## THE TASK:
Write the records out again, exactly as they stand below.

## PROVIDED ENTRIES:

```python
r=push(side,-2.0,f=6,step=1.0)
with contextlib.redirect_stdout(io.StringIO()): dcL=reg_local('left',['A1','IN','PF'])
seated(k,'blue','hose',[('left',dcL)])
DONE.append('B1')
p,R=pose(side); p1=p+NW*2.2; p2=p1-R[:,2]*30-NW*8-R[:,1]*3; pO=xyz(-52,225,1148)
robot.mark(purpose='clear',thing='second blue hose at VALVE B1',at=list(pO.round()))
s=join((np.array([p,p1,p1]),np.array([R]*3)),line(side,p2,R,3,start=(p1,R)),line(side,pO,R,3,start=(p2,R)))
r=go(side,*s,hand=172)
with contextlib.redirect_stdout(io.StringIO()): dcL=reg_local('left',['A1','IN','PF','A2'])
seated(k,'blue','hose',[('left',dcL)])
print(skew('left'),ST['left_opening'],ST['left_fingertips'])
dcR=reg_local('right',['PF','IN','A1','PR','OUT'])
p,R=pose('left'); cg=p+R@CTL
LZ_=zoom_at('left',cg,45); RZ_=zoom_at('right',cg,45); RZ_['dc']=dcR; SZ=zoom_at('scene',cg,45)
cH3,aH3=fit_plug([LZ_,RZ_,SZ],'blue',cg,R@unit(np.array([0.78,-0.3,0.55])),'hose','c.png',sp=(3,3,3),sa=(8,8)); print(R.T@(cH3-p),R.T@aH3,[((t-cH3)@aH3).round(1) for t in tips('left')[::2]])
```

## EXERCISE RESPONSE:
```python
r=push(side,-2.0,f=6,step=1.0)
with contextlib.redirect_stdout(io.StringIO()): dcL=reg_local('left',['A1','IN','PF'])
seated(k,'blue','hose',[('left',dcL)])
DONE.append('B1')
p,R=pose(side); p1=p+NW*2.2; p2=p1-R[:,2]*30-NW*8-R[:,1]*3; pO=xyz(-52,225,1148)
robot.mark(purpose='clear',thing='second blue hose at VALVE B1',at=list(pO.round()))
s=join((np.array([p,p1,p1]),np.array([R]*3)),line(side,p2,R,3,start=(p1,R)),line(side,pO,R,3,start=(p2,R)))
r=go(side,*s,hand=172)
with contextlib.redirect_stdout(io.StringIO()): dcL=reg_local('left',['A1','IN','PF','A2'])
seated(k,'blue','hose',[('left',dcL)])
print(skew('left'),ST['left_opening'],ST['left_fingertips'])
dcR=reg_local('right',['PF','IN','A1','PR','OUT'])
p,R=pose('left'); cg=p+R@CTL
LZ_=zoom_at('left',cg,45); RZ_=zoom_at('right',cg,45); RZ_['dc']=dcR; SZ=zoom_at('scene',cg,45)
cH3,aH3=fit_plug([LZ_,RZ_,SZ],'blue',cg,R@unit(np.array([0.78,-0.3,0.55])),'hose','c.png',sp=(3,3,3),sa=(8,8)); print(R.T@(cH3-p),R.T@aH3,[((t-cH3)@aH3).round(1) for t in tips('left')[::2]])
```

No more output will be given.